Metrics in other studies reflecting 30-day readmissions do not capture the burden of hospitalization costs from the vantage point of both the patient and the health-care institution for the following reasons:

  • Some HNHC patients are not readmitted to the hospital within a period of 30 days.
  • Some patients who are readmitted within 30 days may just be readmitted once.
  • Patients who are readmitted within 30 days pose variable costs and stay in the hospital for various lengths of time.

One useful alternative measure when assessing high-value care can be total days spent in the hospital. This outcome measure was developed in studies of terminally ill patients.

In the current study, investigators mined the Nationwide Readmissions Database (NRD) 2013 for patients with inflammatory bowel diseases (n=47,402), chronic liver diseases (n=376,810), functional GI disorders (n=351,583), GI hemorrhage (n=190,881), or pancreatic diseases (n=98,432). Approximately 20% of patients had ≥ 2 of these conditions.

NRD 2013 was used to gauge the annual burden and patterns of hospitalization in patients with these five conditions, and represented > 85% of inpatient discharges from 21 state inpatient databases. The primary outcome for this study was number of days spent in the hospital per month, and the secondary outcomes were the number of all-cause hospitalizations per month and the costs of hospitalizations per month.

The team utilized multivariate logistic regression based on patient, hospital, and index hospitalization-related factors to identify HNHC patients spanning the five conditions.

Overall, the researchers found that costs and length of hospital stay were highest for patients with chronic liver diseases and functional GI disorders.

They also found that the highest decile of hospitalization burden for each condition spent a median of 3.7 to 5.1 days per month in the hospital. In this top decile, hospitalization costs averaged $7,438 to $11,425 per month.

Characteristics of HNHC patients were fairly uniform across all conditions and included the following:

  • Medicare/Medicaid insurance
  • Lower income status
  • Index hospitalization in a large rural hospital
  • Heightened comorbidity burden
  • Obesity and infection-related hospitalization

The researchers suggested that—similar to the findings of their study—a small number of patients comprise HNHC in other chronic non-GI conditions.

“HNHC patients include 2 sets of patients: first, chronically high utilizers, who have established disease-related complications at very high risk of repeated decompensation (eg, patients with decompensated cirrhosis), and, second, compensated patients who are not chronically ill, but at high risk of complications (eg, patients with controlled IBD who develop a severe flare),” wrote the authors.

One limitation of this study was that causes for patient readmission were determined using primary discharge diagnoses, which were grouped by disease system for interpretation.

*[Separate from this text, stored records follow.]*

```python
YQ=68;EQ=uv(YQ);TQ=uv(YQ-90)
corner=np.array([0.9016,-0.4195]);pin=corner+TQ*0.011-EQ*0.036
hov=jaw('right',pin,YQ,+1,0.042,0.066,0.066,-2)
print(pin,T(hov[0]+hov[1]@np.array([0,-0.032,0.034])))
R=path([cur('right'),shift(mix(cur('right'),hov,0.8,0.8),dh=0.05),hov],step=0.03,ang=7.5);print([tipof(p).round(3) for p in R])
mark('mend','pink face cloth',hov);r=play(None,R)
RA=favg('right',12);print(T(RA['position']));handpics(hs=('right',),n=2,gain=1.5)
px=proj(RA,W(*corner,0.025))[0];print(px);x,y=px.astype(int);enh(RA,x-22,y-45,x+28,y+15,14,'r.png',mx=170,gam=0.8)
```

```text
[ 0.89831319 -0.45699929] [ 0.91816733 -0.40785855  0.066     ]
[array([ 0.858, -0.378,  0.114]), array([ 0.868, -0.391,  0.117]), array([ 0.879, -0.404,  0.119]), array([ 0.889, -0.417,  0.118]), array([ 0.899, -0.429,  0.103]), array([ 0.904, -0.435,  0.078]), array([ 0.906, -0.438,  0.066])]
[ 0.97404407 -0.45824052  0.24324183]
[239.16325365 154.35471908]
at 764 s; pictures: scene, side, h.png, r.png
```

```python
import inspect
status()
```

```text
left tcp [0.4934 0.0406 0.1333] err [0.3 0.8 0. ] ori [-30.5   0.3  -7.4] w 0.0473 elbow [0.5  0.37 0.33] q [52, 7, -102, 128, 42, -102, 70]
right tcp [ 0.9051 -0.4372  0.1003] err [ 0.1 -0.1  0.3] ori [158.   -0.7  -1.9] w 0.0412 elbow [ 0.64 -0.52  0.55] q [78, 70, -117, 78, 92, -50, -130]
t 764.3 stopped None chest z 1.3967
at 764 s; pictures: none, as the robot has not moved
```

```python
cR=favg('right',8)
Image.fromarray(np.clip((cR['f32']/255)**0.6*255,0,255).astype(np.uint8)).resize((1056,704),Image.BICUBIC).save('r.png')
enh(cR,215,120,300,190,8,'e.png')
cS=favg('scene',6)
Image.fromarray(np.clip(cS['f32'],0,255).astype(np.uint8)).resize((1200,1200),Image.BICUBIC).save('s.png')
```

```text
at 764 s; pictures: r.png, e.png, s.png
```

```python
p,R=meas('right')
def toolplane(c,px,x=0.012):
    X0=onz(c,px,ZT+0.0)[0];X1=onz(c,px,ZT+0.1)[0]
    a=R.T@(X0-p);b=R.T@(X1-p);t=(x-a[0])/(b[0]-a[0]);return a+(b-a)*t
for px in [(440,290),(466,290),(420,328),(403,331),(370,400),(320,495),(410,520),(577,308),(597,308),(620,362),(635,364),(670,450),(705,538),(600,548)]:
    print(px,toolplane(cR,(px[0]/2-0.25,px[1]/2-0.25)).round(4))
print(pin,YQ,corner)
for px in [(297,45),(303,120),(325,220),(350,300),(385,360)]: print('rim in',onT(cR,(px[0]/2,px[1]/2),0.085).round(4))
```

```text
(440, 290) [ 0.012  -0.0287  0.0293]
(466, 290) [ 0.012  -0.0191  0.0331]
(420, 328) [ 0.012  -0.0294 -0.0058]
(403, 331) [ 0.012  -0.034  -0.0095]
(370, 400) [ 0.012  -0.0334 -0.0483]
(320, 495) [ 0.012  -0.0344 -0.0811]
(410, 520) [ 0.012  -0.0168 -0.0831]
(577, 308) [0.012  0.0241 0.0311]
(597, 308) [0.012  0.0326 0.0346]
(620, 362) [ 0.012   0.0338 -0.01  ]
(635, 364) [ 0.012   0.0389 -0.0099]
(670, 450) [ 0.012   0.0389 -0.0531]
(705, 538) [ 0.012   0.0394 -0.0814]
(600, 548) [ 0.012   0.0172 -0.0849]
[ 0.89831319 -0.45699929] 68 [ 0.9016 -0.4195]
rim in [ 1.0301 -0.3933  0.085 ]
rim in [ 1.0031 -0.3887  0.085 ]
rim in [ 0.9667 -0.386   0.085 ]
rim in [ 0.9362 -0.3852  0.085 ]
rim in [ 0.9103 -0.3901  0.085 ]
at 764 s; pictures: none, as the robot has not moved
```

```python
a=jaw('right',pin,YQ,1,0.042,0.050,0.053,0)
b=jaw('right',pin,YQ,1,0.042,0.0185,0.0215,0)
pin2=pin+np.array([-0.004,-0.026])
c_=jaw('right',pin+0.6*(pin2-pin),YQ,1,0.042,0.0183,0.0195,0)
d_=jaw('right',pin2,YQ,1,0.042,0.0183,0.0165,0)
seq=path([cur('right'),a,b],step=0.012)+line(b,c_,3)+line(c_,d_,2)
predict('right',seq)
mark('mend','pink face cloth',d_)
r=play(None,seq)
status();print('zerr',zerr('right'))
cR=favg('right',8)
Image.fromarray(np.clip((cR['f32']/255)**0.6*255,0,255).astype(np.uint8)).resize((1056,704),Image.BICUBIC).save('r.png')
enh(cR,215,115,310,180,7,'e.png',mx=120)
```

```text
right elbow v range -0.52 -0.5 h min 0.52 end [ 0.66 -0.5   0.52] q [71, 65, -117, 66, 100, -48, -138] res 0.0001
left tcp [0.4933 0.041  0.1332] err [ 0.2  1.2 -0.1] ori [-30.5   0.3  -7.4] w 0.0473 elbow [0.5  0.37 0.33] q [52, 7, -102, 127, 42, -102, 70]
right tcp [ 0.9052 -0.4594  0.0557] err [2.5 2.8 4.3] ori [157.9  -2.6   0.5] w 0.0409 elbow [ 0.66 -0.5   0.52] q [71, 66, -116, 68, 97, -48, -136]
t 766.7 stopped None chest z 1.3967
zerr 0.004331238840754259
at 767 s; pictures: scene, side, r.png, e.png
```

“Population health management strategies directed toward identifying HNHC patients and implementing multicomponent chronic care models may improve the quality of care and reduce costs of care,” concluded the authors.

This study was funded by the American College of Gastroenterology, Crohn’s and Colitis Foundation , Patient-Centered Outcomes Research Institute: Clinical Data Research Network, and the National Heart, Lung, and Blood Institute.